J’étais le troisième, et l’aîné des garçons. A ce titre, mes parents, des cathos traditionnels, plutôt de gauche, m’ont donné un rôle important, et je l’ai assumé sans toujours me rendre compte de ce que cela représentait pour les autres membres de la fratrie. Nous habitions une grande maison en banlieue parisienne. A la naissance de ma dernière sœur, en 1958, les parents se disent que l’idéal serait de disposer d’un lieu de vacances avec suffisamment d’espace pour les cinq filles et les trois garçons.
Un jour à Pâques, ils m’emmènent en voiture, un long trajet loin des circuits touristiques. Nous allons dans le sud, dans la région d’origine des ascendants de ma mère.
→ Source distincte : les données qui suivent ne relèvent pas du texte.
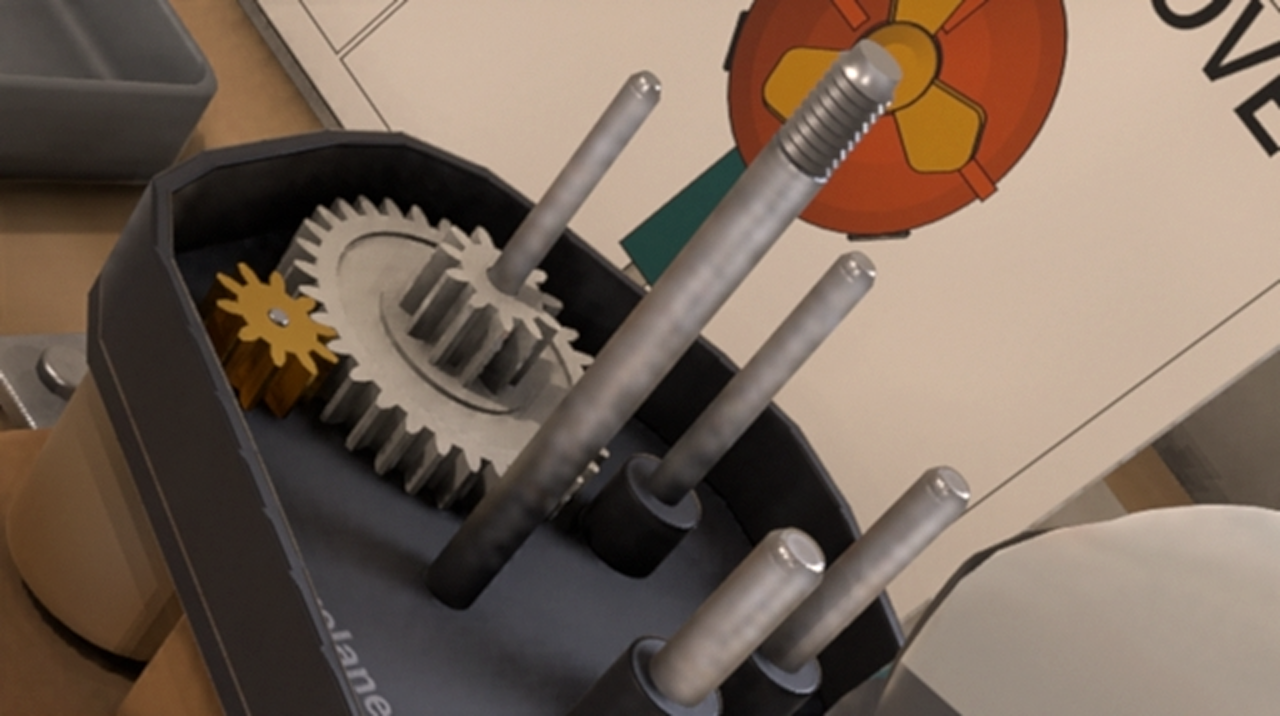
J’ai 8 ans, et je découvre avec eux la Bergerie. C’est la maison de leurs rêves. Maison, c’est beaucoup dire. La propriétaire, qui nous fait visiter, nous propose de nous vendre le terrain et de nous offrir le « tas de cailloux » qui est dessus. C’est une vaste bergerie délabrée, avec des chambres partout et des escaliers en tous sens. Les murs sont lessivés par les pluies et fouettés par le mistral. La moitié de la toiture s’est effondrée, entraînant le plancher de l’étage jusqu’au plafond voûté du rez-de-chaussée. Il n’y a pas d’eau courante ni d’électricité. C’est inhabitable.
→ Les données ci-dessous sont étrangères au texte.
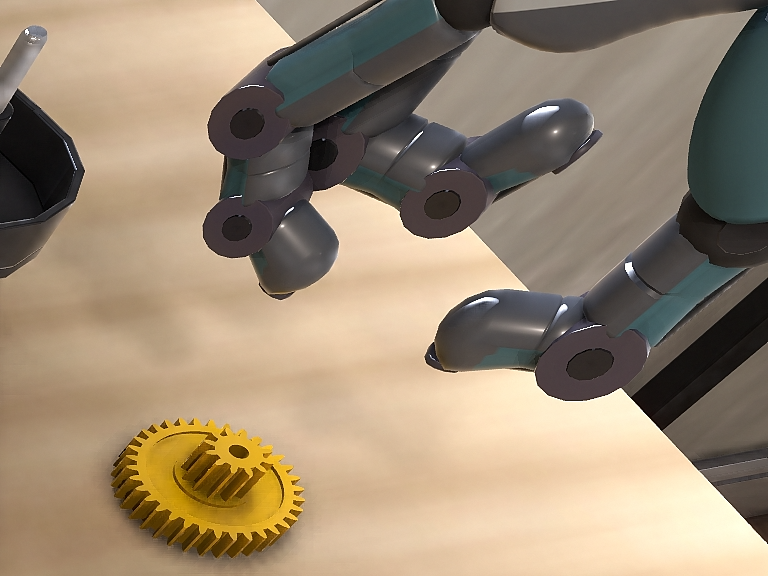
Pourtant, très vite, ce lieu devient notre terrain d’aventures. Les garçons traversent la route pour aller, munis de grands brocs, puiser l’eau à la source. Tout le monde se lave dans la cour, à l’endroit où l’on battait autrefois le blé. On s’éclaire avec des bougies que l’on accroche sur le bord de nos lits. Sur nos livres d’enfants, aujourd’hui encore, des pages sont brûlées ou collées par la cire. C’est un miracle que rien n’ait jamais pris feu !
Nous y allons deux fois l’an : une fois à Pâques, une fois l’été. Pour traverser la France par les routes nationales, mon père a fait l’acquisition d’une Citroën Traction familiale, celle qui a trois vitres de chaque côté, équipée d’une rangée de sièges supplémentaires – une banquette en bois bricolée par mon grand-père – et d’un hamac pour bébé accroché de part et d’autre. Nous casons nos vingt pieds là où nous trouvons de la place. Nous partons à 3 heures du matin et arrivons au coucher du soleil, pause repas, pannes et crevaisons comprises.